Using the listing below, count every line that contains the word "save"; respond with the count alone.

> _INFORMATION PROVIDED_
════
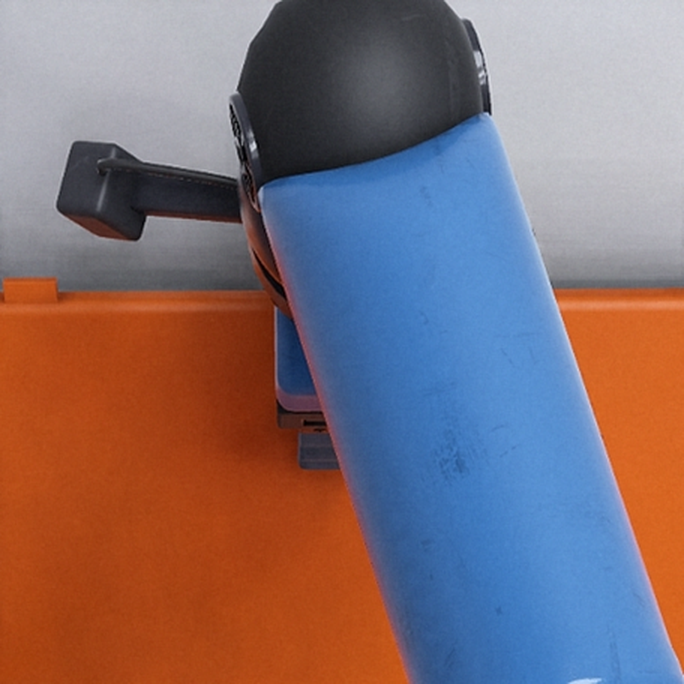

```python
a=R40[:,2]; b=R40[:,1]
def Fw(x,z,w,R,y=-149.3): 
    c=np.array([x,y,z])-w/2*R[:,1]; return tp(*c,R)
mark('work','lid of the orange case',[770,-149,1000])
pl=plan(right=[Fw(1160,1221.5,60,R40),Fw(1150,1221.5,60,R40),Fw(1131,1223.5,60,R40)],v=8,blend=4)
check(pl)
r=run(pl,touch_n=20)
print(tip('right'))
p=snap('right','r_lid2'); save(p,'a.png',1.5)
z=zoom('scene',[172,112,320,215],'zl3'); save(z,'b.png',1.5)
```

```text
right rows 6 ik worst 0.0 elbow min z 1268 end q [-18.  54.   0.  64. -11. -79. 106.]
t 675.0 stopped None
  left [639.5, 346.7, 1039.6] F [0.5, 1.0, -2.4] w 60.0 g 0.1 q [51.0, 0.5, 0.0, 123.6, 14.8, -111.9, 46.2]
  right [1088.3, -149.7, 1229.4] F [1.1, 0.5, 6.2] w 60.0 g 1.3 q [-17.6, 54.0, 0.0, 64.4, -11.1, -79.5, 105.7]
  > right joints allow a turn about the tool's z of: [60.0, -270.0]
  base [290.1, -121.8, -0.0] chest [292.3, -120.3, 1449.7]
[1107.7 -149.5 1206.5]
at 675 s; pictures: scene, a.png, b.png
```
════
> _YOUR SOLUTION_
2